Quant à Nella, elle ne fera pas plus d’effort que son frère. “Li dir mwa ki so lizie fer mal. Selman lizie-la pa fer mal ditou pou li get so ban seri, so bann fim!” s’exclame Vanessa. Grâce à l’accès à internet dont elle dispose en tant que bénéficiaire, elle aurait pu rattraper les cours sur une application conçue pour cela. Elle n’y a pas pensé!

Parce que Vanessa doit travailler tous les jours pour subvenir à leurs besoins, elle n’a pas la possibilité, dit-elle, de s’occuper de l’éducation de ses enfants avant la rentrée des classes. Elle en parlera, affirme-t-elle, à leur enseignant respectif le 5 juillet prochain.  Que son fils n’arrive pas à suivre les cours à la télévision ne l’étonne pas. L’enfant, explique-t-elle, est hyperactif. “Je crois qu’il a subi un choc après le départ de son père. Il était devenu somnambule et criait dans son sommeil. à l’hôpital, il est suivi par un pédiatre, un psychologue et un psychiatre. Tous les soirs, il prend un médicament qui l’apaise pour qu’il puisse dormir tranquillement”, confie Vanessa.
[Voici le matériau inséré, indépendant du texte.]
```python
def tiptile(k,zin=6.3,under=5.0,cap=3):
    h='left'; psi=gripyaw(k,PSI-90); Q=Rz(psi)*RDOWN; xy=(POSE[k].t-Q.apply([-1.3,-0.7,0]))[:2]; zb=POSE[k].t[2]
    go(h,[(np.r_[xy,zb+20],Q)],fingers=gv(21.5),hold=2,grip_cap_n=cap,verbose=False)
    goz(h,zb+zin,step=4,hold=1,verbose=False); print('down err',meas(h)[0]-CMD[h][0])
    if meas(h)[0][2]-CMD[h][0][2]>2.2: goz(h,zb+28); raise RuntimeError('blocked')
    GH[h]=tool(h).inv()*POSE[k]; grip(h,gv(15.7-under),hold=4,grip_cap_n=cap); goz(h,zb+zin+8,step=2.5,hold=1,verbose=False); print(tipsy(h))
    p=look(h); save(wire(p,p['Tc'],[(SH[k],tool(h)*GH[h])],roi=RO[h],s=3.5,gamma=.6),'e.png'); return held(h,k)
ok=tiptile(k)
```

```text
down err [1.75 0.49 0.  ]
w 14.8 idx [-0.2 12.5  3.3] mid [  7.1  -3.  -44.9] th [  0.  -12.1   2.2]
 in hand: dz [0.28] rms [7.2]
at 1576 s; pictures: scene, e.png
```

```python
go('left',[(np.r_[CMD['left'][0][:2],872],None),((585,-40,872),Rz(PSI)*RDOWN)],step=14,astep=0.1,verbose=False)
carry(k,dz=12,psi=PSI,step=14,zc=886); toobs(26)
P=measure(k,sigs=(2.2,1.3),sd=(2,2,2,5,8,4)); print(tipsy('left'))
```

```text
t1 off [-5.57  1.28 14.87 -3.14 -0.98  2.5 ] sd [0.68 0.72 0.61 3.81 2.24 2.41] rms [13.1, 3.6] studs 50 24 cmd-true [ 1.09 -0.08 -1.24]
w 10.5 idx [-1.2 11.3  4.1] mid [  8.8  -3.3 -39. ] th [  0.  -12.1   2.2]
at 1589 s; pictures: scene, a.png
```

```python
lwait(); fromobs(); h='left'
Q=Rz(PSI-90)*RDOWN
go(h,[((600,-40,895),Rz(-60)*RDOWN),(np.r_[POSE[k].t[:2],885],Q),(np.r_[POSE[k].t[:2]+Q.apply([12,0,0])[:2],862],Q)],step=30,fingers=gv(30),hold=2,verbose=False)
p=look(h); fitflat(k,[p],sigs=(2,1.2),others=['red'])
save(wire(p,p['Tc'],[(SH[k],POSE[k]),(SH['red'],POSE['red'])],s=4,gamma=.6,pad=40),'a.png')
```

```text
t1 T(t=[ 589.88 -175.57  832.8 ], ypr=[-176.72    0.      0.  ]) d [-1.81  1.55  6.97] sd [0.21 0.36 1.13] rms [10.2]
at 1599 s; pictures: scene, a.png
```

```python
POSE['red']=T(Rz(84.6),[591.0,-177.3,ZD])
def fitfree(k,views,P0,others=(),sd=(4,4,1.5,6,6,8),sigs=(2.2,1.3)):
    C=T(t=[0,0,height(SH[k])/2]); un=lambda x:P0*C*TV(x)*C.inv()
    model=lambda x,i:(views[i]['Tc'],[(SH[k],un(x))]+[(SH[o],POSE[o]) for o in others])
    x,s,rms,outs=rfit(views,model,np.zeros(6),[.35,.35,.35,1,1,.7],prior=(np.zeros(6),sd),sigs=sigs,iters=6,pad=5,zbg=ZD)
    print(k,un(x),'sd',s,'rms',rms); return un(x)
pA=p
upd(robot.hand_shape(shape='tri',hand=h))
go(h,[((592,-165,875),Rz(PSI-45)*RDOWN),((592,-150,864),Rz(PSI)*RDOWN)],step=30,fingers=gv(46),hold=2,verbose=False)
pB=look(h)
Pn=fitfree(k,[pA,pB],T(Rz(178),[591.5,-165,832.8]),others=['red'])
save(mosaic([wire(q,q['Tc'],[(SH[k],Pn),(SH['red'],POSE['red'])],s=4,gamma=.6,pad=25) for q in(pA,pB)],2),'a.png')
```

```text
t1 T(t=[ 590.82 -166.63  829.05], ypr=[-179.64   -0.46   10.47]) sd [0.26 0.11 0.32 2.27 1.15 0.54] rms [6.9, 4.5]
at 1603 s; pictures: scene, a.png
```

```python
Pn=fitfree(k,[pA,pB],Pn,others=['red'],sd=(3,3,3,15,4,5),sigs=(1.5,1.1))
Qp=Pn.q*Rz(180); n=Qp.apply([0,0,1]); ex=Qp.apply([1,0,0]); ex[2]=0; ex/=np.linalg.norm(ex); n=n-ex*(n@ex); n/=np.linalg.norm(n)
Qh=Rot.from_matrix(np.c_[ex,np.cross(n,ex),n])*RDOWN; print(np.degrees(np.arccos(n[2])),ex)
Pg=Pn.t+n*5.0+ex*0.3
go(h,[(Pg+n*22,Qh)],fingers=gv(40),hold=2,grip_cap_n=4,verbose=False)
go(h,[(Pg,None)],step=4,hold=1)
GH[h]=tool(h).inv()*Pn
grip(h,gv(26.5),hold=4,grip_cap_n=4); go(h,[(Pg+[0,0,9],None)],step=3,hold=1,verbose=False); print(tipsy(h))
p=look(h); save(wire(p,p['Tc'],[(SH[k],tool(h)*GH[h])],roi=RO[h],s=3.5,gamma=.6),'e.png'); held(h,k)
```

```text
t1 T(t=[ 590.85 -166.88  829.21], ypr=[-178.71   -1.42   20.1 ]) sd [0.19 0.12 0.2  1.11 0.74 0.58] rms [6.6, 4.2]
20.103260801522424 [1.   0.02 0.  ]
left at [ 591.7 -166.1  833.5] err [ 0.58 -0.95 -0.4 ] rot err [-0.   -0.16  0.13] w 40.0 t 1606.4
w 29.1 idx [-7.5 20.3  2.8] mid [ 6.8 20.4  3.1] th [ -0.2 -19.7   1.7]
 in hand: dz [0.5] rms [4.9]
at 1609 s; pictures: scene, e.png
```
Quand ses enfants reprendront le chemin de l’école, elle recommencera à vérifier leurs cahiers, dit-elle, comme une promesse qu’elle se fait: “Mem si mwa mo pa konn lir, mo fer sanblan mo konpran se ki’nn ékrir dan zot kaye. Mo pa les zot kone ki mo pa konpran. Mo trouve ki zot resi fer zot devwar dan lekol parski mo trouv zot Miss met right dan zot kaye.”

Horaires des programmes éducatifs

Les programmes éducatifs pour les élèves des Grades 1 à 9 sont diffusés sur les chaînes de la MBC depuis lundi dernier et peuvent être suivis en ligne en téléchargeant mbc play. Les élèves qui sont en Grades 1, 2 et 7 peuvent suivre les cours tous les jours à partir de 9 h sur la chaîne 8  et ce jusqu’à 14 h. Sur la chaîne 2 pour ceux en Grades 3 et 4, de 8 h à 12h30. Sur la chaîne 3 pour les Grades 5 et 8, de 9 h à 14 h. Et sur la Senn Kreol pour les Grades 6 et 9, de 9 h à 14 h.